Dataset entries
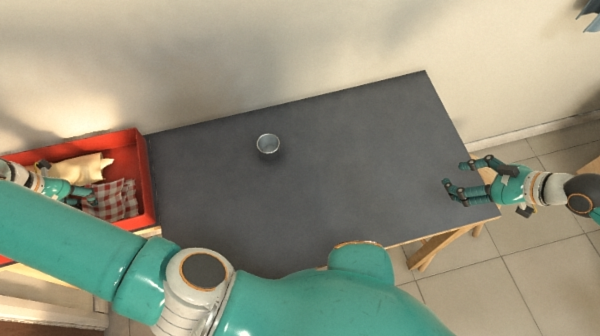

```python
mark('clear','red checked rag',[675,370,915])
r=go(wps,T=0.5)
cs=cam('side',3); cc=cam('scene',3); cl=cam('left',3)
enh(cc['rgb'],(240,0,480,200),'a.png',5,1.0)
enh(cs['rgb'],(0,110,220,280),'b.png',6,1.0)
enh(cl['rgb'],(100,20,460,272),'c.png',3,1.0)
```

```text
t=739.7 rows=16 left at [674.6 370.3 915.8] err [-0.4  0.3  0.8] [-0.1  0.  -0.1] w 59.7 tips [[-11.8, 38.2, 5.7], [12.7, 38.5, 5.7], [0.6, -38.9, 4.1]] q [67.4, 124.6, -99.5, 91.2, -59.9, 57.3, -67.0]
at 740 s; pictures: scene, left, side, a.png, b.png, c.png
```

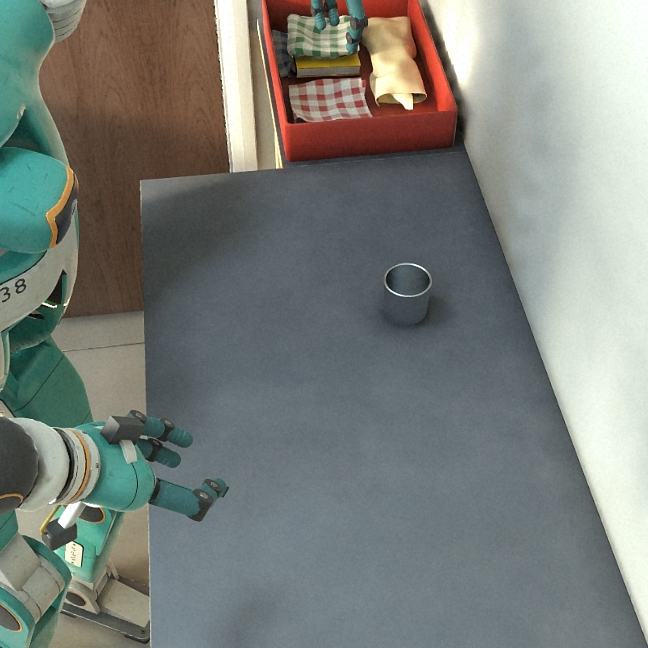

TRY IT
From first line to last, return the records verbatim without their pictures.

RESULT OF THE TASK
```python
mark('clear','red checked rag',[675,370,915])
r=go(wps,T=0.5)
cs=cam('side',3); cc=cam('scene',3); cl=cam('left',3)
enh(cc['rgb'],(240,0,480,200),'a.png',5,1.0)
enh(cs['rgb'],(0,110,220,280),'b.png',6,1.0)
enh(cl['rgb'],(100,20,460,272),'c.png',3,1.0)
```

```text
t=739.7 rows=16 left at [674.6 370.3 915.8] err [-0.4  0.3  0.8] [-0.1  0.  -0.1] w 59.7 tips [[-11.8, 38.2, 5.7], [12.7, 38.5, 5.7], [0.6, -38.9, 4.1]] q [67.4, 124.6, -99.5, 91.2, -59.9, 57.3, -67.0]
at 740 s; pictures: scene, left, side, a.png, b.png, c.png
```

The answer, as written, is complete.